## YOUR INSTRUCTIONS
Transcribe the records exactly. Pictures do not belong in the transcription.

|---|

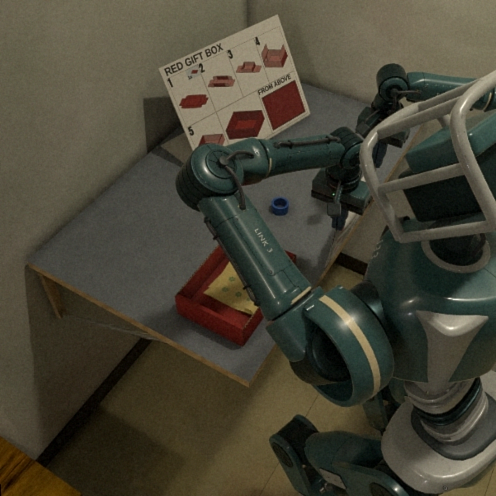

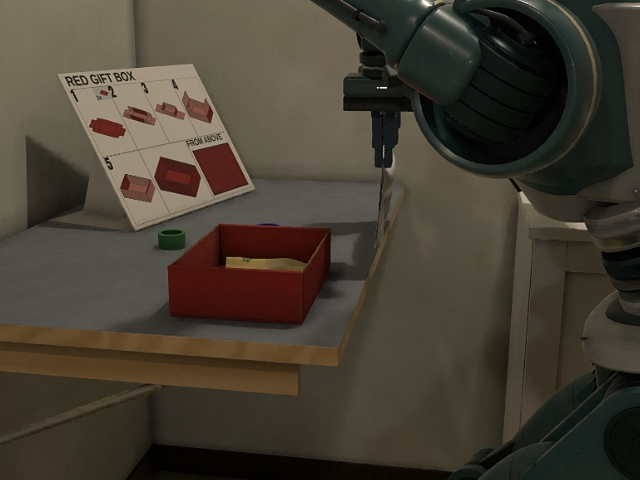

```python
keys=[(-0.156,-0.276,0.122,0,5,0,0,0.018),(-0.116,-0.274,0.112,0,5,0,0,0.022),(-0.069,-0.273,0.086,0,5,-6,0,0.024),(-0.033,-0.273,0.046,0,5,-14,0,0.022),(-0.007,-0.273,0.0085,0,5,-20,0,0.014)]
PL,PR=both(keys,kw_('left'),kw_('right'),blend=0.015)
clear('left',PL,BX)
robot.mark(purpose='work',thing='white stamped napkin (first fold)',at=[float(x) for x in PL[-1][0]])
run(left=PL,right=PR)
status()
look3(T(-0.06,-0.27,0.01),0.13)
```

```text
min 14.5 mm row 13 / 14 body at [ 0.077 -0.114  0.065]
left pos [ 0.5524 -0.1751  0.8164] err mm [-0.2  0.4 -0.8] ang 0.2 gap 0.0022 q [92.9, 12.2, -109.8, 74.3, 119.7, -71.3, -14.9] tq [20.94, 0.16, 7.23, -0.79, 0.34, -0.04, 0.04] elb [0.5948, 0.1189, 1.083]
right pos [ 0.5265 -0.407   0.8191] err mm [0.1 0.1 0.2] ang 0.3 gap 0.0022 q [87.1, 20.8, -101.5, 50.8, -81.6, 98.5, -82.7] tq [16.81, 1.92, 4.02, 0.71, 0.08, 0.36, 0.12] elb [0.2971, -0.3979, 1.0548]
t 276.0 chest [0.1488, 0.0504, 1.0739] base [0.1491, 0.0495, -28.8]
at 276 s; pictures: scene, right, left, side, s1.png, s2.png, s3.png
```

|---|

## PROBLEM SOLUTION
```python
keys=[(-0.156,-0.276,0.122,0,5,0,0,0.018),(-0.116,-0.274,0.112,0,5,0,0,0.022),(-0.069,-0.273,0.086,0,5,-6,0,0.024),(-0.033,-0.273,0.046,0,5,-14,0,0.022),(-0.007,-0.273,0.0085,0,5,-20,0,0.014)]
PL,PR=both(keys,kw_('left'),kw_('right'),blend=0.015)
clear('left',PL,BX)
robot.mark(purpose='work',thing='white stamped napkin (first fold)',at=[float(x) for x in PL[-1][0]])
run(left=PL,right=PR)
status()
look3(T(-0.06,-0.27,0.01),0.13)
```

```text
min 14.5 mm row 13 / 14 body at [ 0.077 -0.114  0.065]
left pos [ 0.5524 -0.1751  0.8164] err mm [-0.2  0.4 -0.8] ang 0.2 gap 0.0022 q [92.9, 12.2, -109.8, 74.3, 119.7, -71.3, -14.9] tq [20.94, 0.16, 7.23, -0.79, 0.34, -0.04, 0.04] elb [0.5948, 0.1189, 1.083]
right pos [ 0.5265 -0.407   0.8191] err mm [0.1 0.1 0.2] ang 0.3 gap 0.0022 q [87.1, 20.8, -101.5, 50.8, -81.6, 98.5, -82.7] tq [16.81, 1.92, 4.02, 0.71, 0.08, 0.36, 0.12] elb [0.2971, -0.3979, 1.0548]
t 276.0 chest [0.1488, 0.0504, 1.0739] base [0.1491, 0.0495, -28.8]
at 276 s; pictures: scene, right, left, side, s1.png, s2.png, s3.png
```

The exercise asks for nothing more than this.